By Saren Johnston

Simple polymers are long chains of molecules, generally carbon with hydrogen on the sides, all attached to one another by single bonds. "That's the backbone," says Joe Shinar. "As you go down a chain, regardless of what is on either side, the bonds are all single bonds. Simple polymers are all very insulating, and the most common one is polyethylene."

But common isn't where the action's at for Shinar, an Ames Lab senior physicist and professor of physics at Iowa State University (ISU). He's going after a more complex "beast," his name for a group of materials called pi-conjugated polymers. He and members of his research group are investigating the physics of these materials in an effort to determine their potential for improving the performance and efficiency and reducing the cost of light-emitting diodes (LEDs) -- those wonderful semiconducting devices that when voltage is applied luminesce and make possible the gleaming displays of alphanumeric symbols seen on such familiar items as clocks, VCRs, microwave ovens and automobile dashboard panels, and that may one day replace the liquid crystals in flat panel displays.
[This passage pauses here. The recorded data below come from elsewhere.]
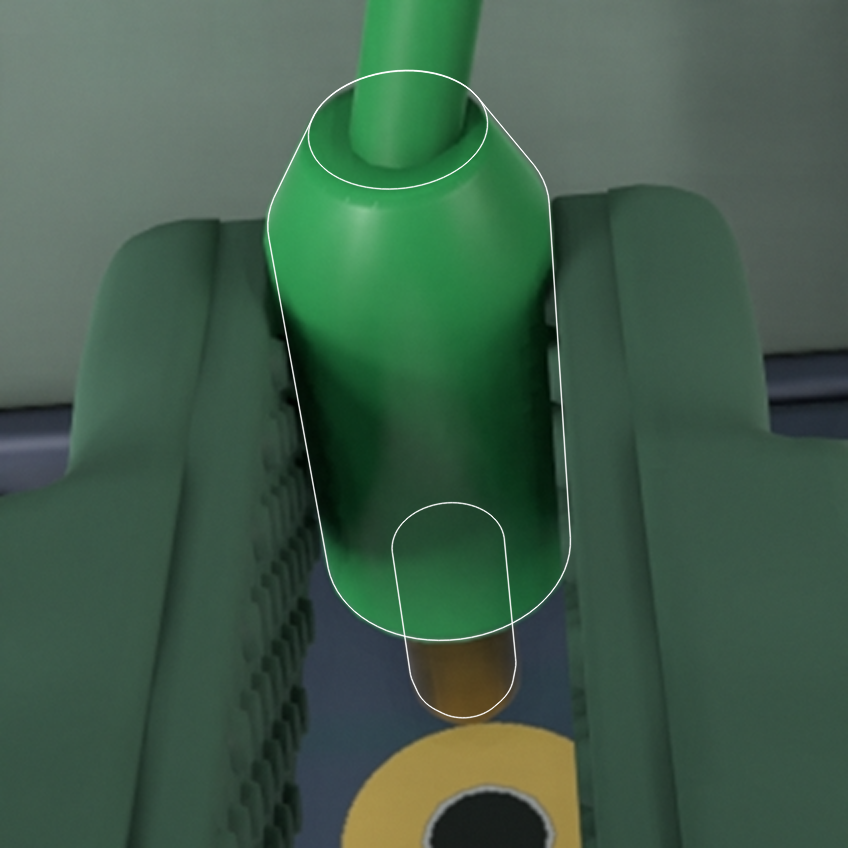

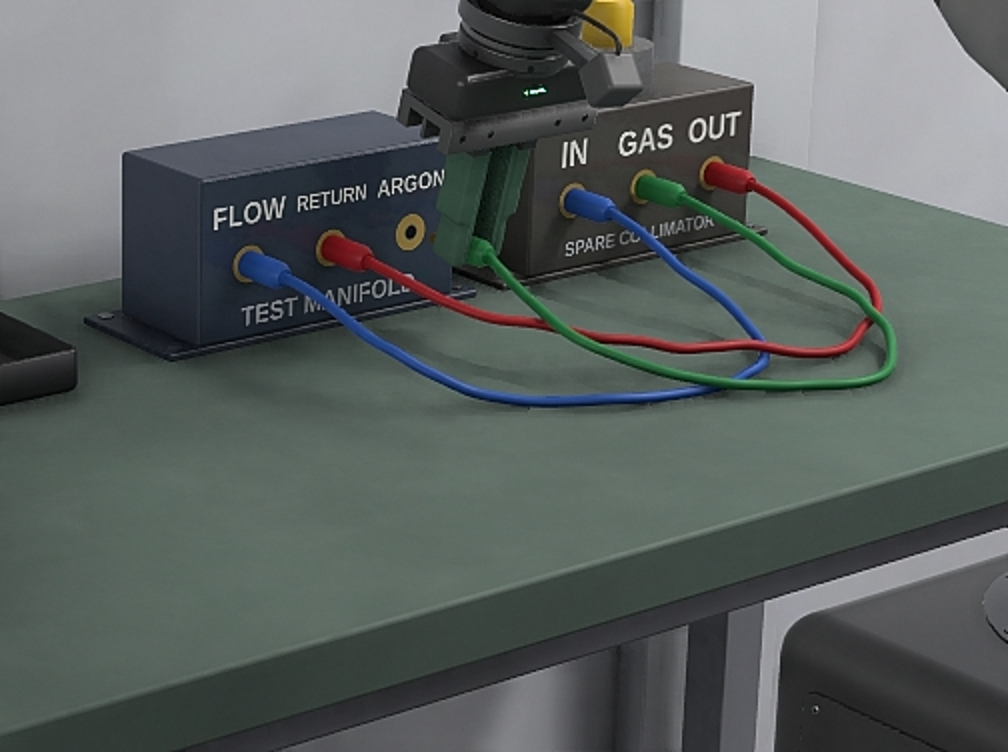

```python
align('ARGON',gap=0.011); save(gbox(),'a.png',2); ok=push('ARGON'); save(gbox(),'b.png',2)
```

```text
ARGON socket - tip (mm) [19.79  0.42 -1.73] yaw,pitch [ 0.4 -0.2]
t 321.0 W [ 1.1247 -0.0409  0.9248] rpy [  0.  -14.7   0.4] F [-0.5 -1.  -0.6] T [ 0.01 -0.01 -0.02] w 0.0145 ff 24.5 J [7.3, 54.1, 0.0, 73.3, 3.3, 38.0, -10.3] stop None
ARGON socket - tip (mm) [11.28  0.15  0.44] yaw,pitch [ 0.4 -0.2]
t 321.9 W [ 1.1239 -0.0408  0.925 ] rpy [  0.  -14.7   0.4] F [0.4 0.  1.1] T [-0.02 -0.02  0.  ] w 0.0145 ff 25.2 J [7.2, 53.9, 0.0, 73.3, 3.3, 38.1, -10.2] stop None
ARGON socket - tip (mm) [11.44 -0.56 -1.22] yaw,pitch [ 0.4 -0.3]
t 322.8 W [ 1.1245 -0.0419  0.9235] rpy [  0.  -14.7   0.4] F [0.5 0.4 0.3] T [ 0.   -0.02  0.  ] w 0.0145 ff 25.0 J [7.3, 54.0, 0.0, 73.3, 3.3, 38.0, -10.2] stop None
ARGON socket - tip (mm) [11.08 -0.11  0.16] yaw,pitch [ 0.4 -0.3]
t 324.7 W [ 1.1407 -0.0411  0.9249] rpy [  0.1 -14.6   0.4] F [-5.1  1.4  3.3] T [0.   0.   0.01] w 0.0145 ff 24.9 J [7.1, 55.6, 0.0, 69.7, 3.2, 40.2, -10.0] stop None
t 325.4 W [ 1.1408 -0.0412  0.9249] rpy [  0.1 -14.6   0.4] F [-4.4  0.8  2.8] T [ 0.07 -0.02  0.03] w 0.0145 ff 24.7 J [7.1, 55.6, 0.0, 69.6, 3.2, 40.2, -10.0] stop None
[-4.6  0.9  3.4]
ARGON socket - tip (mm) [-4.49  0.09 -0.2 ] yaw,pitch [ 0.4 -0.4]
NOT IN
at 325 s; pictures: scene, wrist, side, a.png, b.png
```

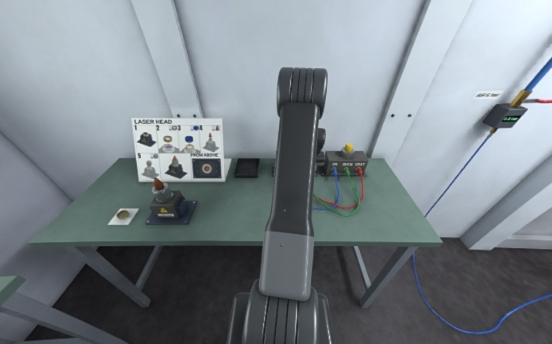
Although pi-conjugated polymer sounds like a terribly technical term, the "beasties" are not as difficult to understand as their awesome appellation might lead us to believe. "Unlike a simple polymer, what you have in a pi-conjugated polymer as you go down the chain is alternating single and double or single and triple bonds," Shinar explains. "The energy of the electrons in both double and triple bonds is much higher than the energy of the electrons in single bonds. The energy gap, which is very large for an insulator, is much smaller for a material that has single-double or single-triple bonds, in other words, a pi-conjugated polymer. Virtually all pi-conjugated polymers are semiconductors."

Not Just "Pie" in the Sky

Shinar continues, "Once you realize pi-conjugated polymers are semiconductors, the obvious question is, 'Hey, can we make this whole universe of devices, which we normally do with silicon, gallium arsenide, or other inorganic semiconductors, with pi-conjugated polymers?'"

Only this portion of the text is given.